Gestern hörte ich erstmals von der Möglichkeit des Selbstmordes als „snobistischer Geste“ in Form des Harakiri. Bei einem Selbstmörder in Deutschland oder Europa oder selbst im Nahen Osten denkt man, denke ich immer an etwas Funktionales. Der Selbstmord wird begangen, um dadurch in den Genuss von etwas zu bekommen. Er ist ein Geste gegenüber seinen Mitmenschen. Sie werden dadurch gezwungen, einen anzuerkennen, wie sie es sonst nicht tun würden. Auch ein Mensch, über den man sonst ein Leben lang hinweg sieht, gewinnt durch Selbstmord eine finstere Würde. Es wird unmöglich, ihn lächerlich zu finden.

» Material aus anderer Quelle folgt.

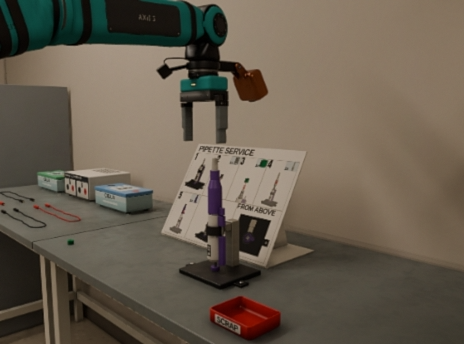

Ich verspüre nicht das Bedürfnis, mich umzubringen, da die Dosen Anerkennung, die ich in meinem Leben erfahre, ausreichen, um dasselbe sinnvoll erscheinen zu lassen. Aber wenn mich auf einmal wie in einer „Geschichten aus der Schattenwelt“-Episode niemand mehr beachten würde? Würde ich dann versuchen, mich umzubringen? Kaum, wenn ich das Gefühl hätte, dadurch keine Spuren zu hinterlassen.
Inwiefern unterscheidet sich Harakiri von Selbstmord? Harakiri wird nicht nicht begangen, spekuliere ich, um Anerkennung zu erringen, sondern indem Anerkennung droht, verloren zu gehen. Die Harakiris, von denen ich etwas mitbekam, wirkten auf mich nicht wie die Taten eines verzweifelten, sondern eines stolzen Menschen oder, besser, von jemand, der seine Ehre verloren hat. Ist Ehre nicht ein anderes Wort für Anerkennung? Jemand mit Ehre weiß sich geachtet – betrachtet. Genießt dadurch einen gewissen Status. Diesen kann er verlieren, danach nur wiederherstellen durch Selbstmord. Er kann aber nicht – durch Selbstmord – erstmals in den Besitz einer Anerkennung gelangen, die er vorher nie hatte.
Zur Anerkennung gelangen kann man in einer Harakiri-Gesellschaft – nur durch Tüchtigkeit?
Ich bin mir nicht sicher. Es könnte auch und mehr noch mit Glück zu tun haben, mit etwas, das einem zukommt, bestenfalls gehegt werden kann. Und dass einen wieder verlassen kann. Ist der davon Betroffene dann schuld und muss deswegen sein Leben geben? Soviel Macht scheint die Harakiri-Gesellschaft gar nicht bei dem einzelnen zu wähnen: dass er durch eine spontane Geste wie den Selbstmord etwas erringen könnte. Vielmehr kann er dadurch eine Aufgehobenheit bewahren, die ihm immer schon zukam.